= Azienda Italiana Petroli Albania =

The Azienda Italiana Petroli Albania (AIPA) was a company created by Italian railways and later controlled by AGIP, active from 1935 to 1943.

== History ==

=== Albanian oil ===
The first oil searches in Albania were started during the First World War by Italian, French and English technicians.

The exploitation concessions were obtained from the Anglo-Persian Oil Company in the Malacastra area, then from Standard Oil of New York and the Franco-Albanais Syndacat in other areas. The Ferrovie dello Stato were the first Italian concessionaires in 1925 (Royal decree of 8 July 1925, No. 1301).

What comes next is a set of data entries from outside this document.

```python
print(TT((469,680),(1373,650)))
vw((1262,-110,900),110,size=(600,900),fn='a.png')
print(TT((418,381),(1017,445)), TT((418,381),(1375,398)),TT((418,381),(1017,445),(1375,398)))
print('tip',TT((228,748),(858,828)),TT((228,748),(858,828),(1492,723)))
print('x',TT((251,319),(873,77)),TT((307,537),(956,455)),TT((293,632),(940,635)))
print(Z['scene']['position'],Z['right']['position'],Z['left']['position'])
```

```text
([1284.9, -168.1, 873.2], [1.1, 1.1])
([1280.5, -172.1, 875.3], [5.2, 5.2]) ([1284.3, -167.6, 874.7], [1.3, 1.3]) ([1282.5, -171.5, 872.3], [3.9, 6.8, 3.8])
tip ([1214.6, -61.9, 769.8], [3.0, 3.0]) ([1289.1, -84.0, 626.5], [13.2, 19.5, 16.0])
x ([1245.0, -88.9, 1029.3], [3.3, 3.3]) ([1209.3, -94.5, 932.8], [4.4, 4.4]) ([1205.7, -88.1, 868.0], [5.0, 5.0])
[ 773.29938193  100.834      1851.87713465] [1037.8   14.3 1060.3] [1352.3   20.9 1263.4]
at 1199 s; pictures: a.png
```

=== The concession of Devoli ===
AIPA was born as a special autonomous managementunder the authority of the Autonomous Administration of the State Railways.

In 1935, AIPA granted a concession of 164,000 hectares along the Devoli river and here, in the Cucciova area, renamed Petrolia, the first active wells took place. An approximately 80 km long oil pipeline was built to bring oil to the port of Vlore. In 1937 it employed about 1,500 Albanian workers, in addition to the Italian leadership.

In 1939, the last year before the war, production reached 200,000 tons.

In 1940 [2], with the RDL 580/40 the passage of the Italian company petroli Albanesi to the general Italian company petroli S.A. takes place. (AGIP).